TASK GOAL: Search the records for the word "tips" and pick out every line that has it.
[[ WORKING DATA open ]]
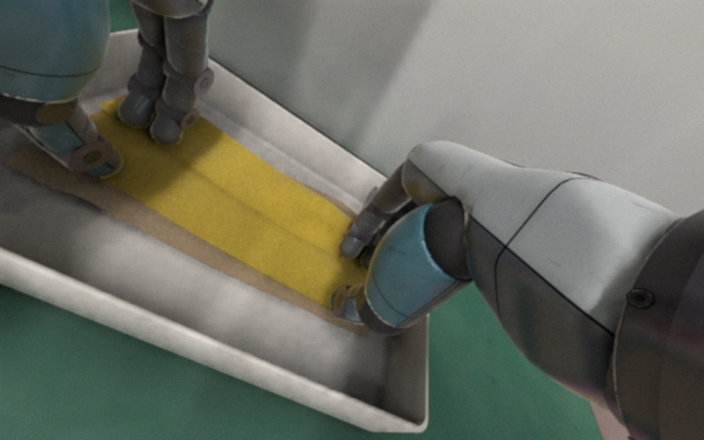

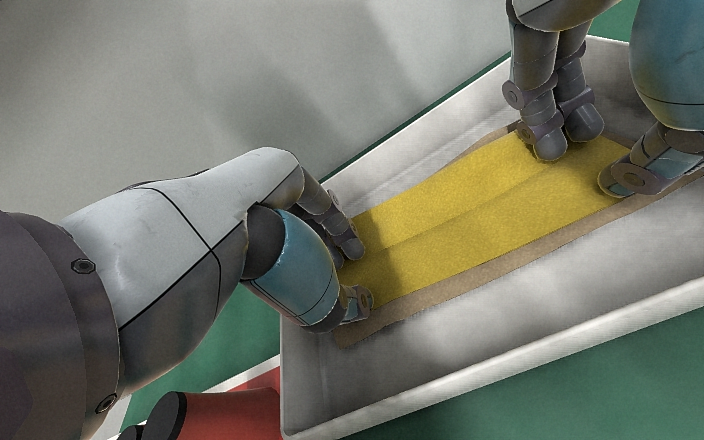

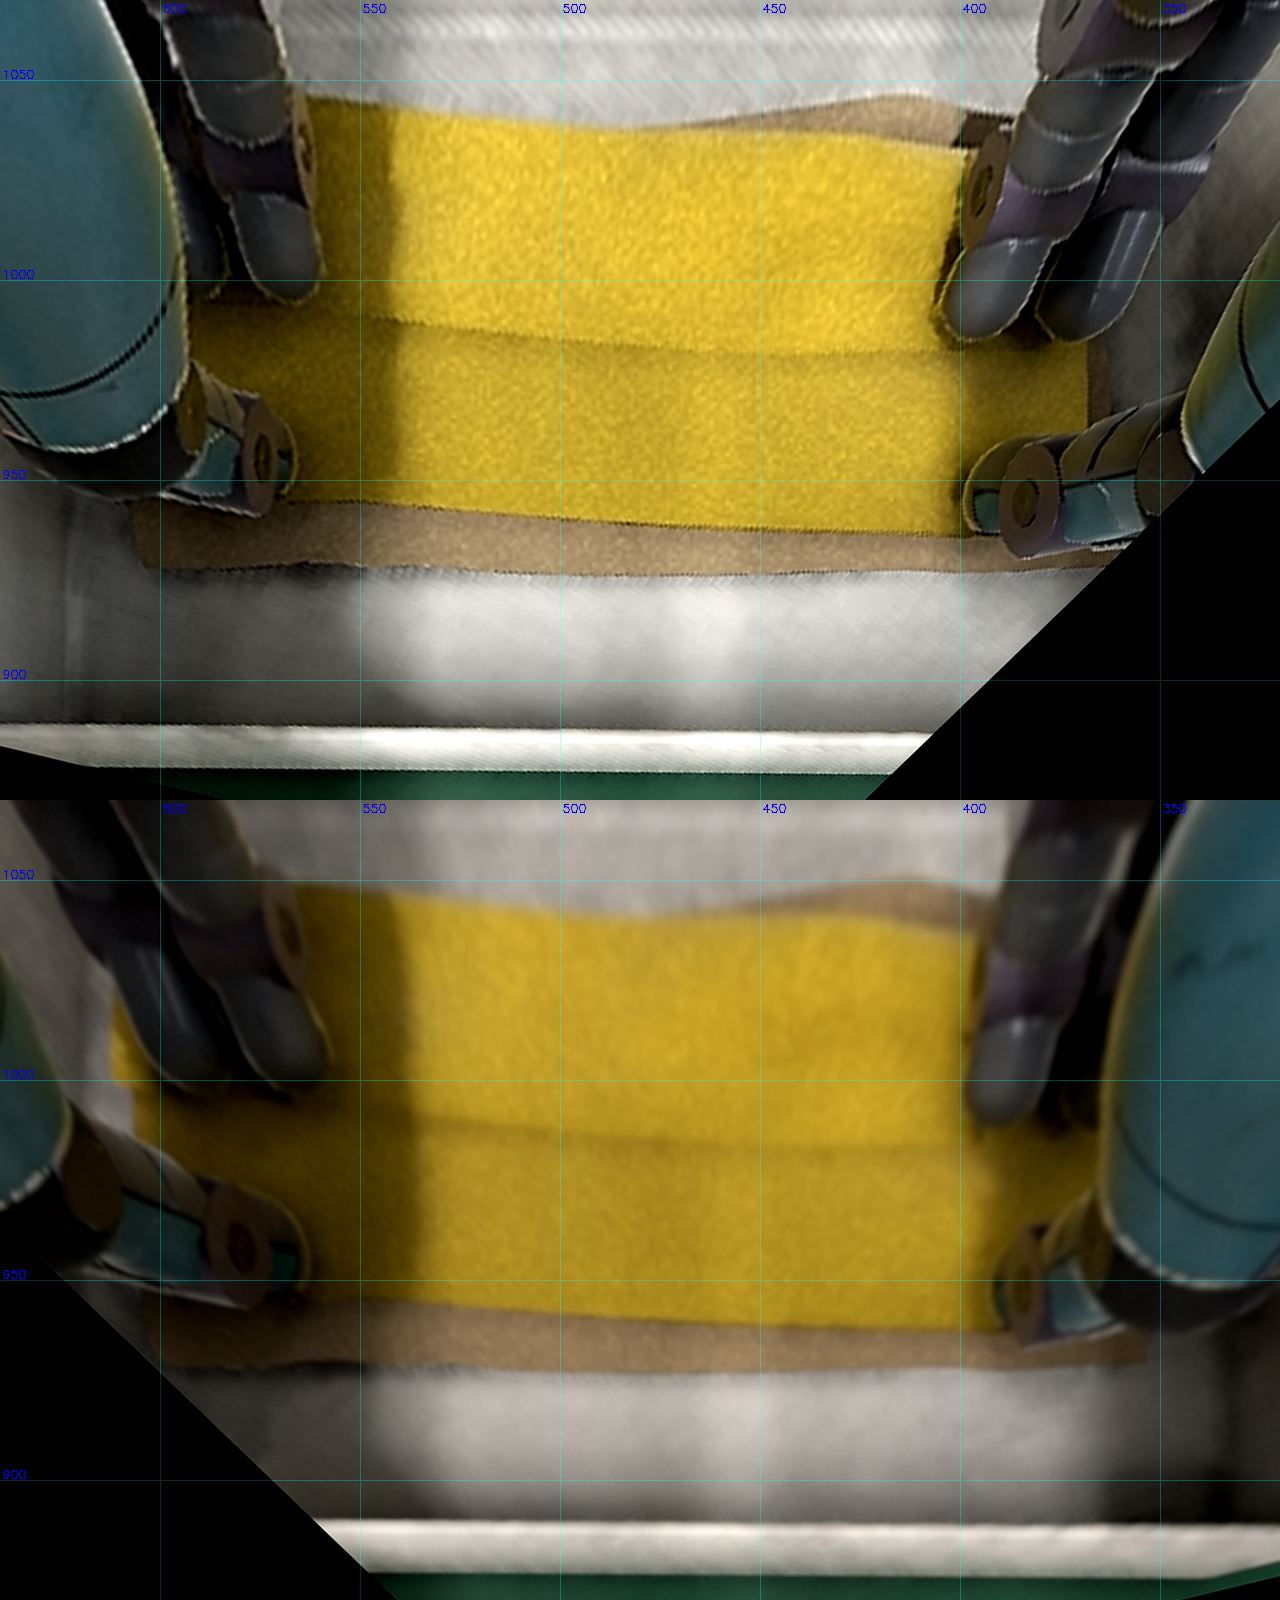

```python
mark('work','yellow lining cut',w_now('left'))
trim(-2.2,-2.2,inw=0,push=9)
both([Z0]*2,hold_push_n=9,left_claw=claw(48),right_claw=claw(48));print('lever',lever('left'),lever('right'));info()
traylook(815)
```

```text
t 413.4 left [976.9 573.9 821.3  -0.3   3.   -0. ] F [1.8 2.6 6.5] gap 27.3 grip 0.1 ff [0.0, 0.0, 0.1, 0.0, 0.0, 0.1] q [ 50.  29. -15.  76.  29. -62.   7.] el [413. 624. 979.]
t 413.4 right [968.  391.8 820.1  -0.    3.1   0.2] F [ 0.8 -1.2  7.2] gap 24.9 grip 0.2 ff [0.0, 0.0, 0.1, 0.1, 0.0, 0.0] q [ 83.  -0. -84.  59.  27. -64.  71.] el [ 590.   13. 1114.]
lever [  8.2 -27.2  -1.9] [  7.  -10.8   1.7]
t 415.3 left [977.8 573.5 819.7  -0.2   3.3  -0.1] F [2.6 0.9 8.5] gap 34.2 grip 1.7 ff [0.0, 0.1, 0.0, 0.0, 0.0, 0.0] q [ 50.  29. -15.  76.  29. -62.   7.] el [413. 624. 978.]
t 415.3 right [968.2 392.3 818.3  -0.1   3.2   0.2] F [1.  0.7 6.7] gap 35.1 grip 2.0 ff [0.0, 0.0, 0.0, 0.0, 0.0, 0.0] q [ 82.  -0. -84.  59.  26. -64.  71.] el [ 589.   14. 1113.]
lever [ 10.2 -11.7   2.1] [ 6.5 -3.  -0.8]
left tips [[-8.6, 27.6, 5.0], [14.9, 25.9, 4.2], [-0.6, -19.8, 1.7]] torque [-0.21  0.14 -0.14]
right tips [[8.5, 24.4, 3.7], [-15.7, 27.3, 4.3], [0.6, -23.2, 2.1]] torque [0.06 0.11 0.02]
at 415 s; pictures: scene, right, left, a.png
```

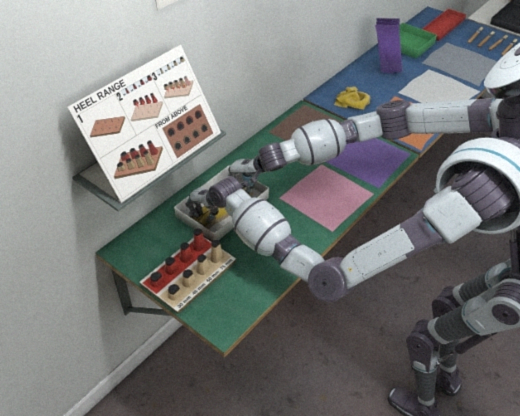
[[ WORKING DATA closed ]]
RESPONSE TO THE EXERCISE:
left tips [[-8.6, 27.6, 5.0], [14.9, 25.9, 4.2], [-0.6, -19.8, 1.7]] torque [-0.21  0.14 -0.14]
right tips [[8.5, 24.4, 3.7], [-15.7, 27.3, 4.3], [0.6, -23.2, 2.1]] torque [0.06 0.11 0.02]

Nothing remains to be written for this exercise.